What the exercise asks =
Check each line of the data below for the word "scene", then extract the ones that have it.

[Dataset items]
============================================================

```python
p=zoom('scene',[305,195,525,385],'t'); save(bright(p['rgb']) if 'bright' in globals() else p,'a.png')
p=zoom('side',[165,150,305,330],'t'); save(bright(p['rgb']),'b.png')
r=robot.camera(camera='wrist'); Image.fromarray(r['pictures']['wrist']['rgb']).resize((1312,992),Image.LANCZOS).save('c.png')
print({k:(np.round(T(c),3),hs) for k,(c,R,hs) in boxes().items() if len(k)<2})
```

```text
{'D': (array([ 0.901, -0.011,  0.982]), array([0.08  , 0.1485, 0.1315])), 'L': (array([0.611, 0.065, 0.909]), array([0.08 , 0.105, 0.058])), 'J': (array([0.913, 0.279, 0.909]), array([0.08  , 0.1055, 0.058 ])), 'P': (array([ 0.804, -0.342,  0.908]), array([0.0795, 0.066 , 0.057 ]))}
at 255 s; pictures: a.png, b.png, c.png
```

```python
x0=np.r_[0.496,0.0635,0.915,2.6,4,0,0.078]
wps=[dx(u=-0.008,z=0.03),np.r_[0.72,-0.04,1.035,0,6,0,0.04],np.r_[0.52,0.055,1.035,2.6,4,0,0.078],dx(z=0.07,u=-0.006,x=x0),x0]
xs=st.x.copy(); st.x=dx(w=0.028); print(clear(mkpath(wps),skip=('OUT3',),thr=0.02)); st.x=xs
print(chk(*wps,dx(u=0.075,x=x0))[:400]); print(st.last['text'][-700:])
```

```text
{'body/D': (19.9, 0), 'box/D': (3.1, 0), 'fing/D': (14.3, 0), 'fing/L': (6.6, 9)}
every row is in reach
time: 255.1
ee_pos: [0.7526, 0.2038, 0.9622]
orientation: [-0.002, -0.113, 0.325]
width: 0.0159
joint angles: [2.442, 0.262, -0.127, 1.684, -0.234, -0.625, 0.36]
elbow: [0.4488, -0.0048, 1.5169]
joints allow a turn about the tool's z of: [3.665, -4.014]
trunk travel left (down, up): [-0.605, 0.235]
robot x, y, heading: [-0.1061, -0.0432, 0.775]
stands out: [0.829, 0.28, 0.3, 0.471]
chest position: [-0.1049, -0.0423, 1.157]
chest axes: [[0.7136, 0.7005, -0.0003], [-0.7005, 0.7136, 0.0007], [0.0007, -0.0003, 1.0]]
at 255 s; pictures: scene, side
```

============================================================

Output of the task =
p=zoom('scene',[305,195,525,385],'t'); save(bright(p['rgb']) if 'bright' in globals() else p,'a.png')
at 255 s; pictures: scene, side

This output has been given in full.